Developing and maintaining a positive mental attitude is perhaps the single most important thing a person with hepatitis C can do for themselves. The messages we tell ourselves dictate not only our moods and behaviour but can also have a powerful impact on our physical condition.
This is not the same as feeling happy - it's about creating a whole new outlook despite how you may feel. Evidence suggests that many people with long-term chronic illness who are able to maintain a positive attitude experience a slower progression of their condition and often show better responses to treatment.
Some people find adopting a positive attitude harder than others, and adding hepatitis C into the picture is a further hindrance. Below are some pointers that may be of use:
Remembering you are NOT your disease
Initially a diagnosis of hepatitis C eclipses everything in your life. You may spend hours on the internet researching the virus, talking to other sufferers and exploring all the treatment options with doctors and alternative medicine practitioners.
In this environment it becomes easy to lose sight of the person you were before your diagnosis, and you may start seeing yourself defined in terms of your disease. This is not only untrue but potentially very destructive.
The qualities that make you the person you are will remain. If you choose to define yourself in terms of your hepatitis C status, then people around you may do so too. You do not stop to being a good father, wife, tiddlywinks player or pub quizmaster when you find out you have hepatitis C.

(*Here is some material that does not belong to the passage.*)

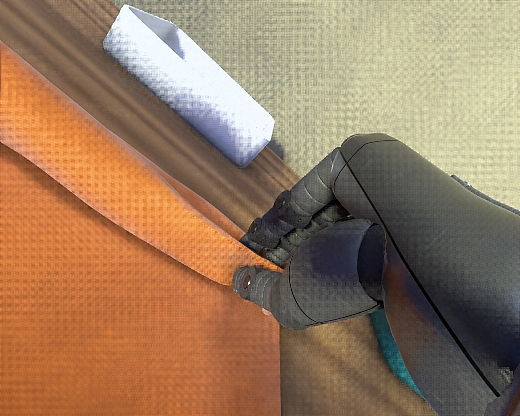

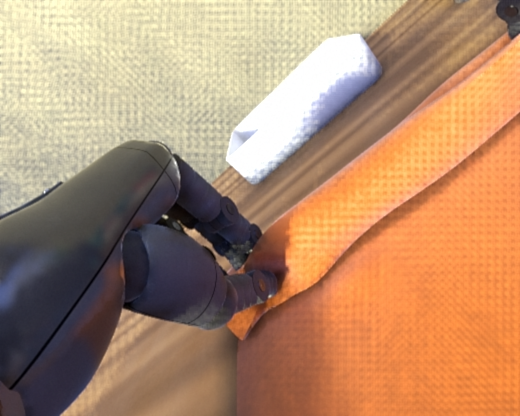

The people who live most successfully with the virus are the ones who have reached an acknowledgement of the virus in terms of treatment, diet and lifestyle but do not let it restrict them from the life they would otherwise choose to live.
Living in the present
Today matters, tomorrow is unknown and yesterday is history. Many hepatitis C patients find it difficult to live in the present. You might be haunted by questions from the past like "how did I catch this?" or concerns about the future like "what kind of life will I have with this virus?"
While it is only natural to want to know how you became infected, ultimately it does not change your situation. There may be a temptation to give yourself a hard time about your behaviour if it may have led to you catching hepatitis C. This will only result in dragging yourself down further and further.
Those who are able to live in the present, accept their circumstances and embrace what each day has to offer will find it much easier to maintain that important positive attitude.
What are the ten things that you feel grateful for today? How quickly you can name the ten is a good indicator of your state of mind. In the midst of dealing with hepatitis C it can be easy to lose sight of those things which would otherwise be a great source of joy or support.
Seeking out and celebrating those things which you are grateful for is a powerful way of reminding yourself about the positive things in your life. While most people will think of the love and support of family and friends, some psychologists argue it’s just as important to remember the small stuff. They advocate writing a daily list of the ten things you are grateful for (with no repetition).
At first it might be difficult but it does get easier to recognise the small things worth noting that make life more pleasant - the rain stopped when you had to go out, next door’s teenagers have given up their heavy metal ambitions or you found a parking meter which still had plenty of time left on it. Setting yourself the exercise of finding things to be grateful for is guaranteed to lift your spirits.
Setting yourself realistic goals
It is part of the human condition to want to grow and develop. We do this all the time by setting ourselves goals, from learning to cook a new dish to bringing down the golf handicap. Setting and achieving goals is a powerful boost for anyone.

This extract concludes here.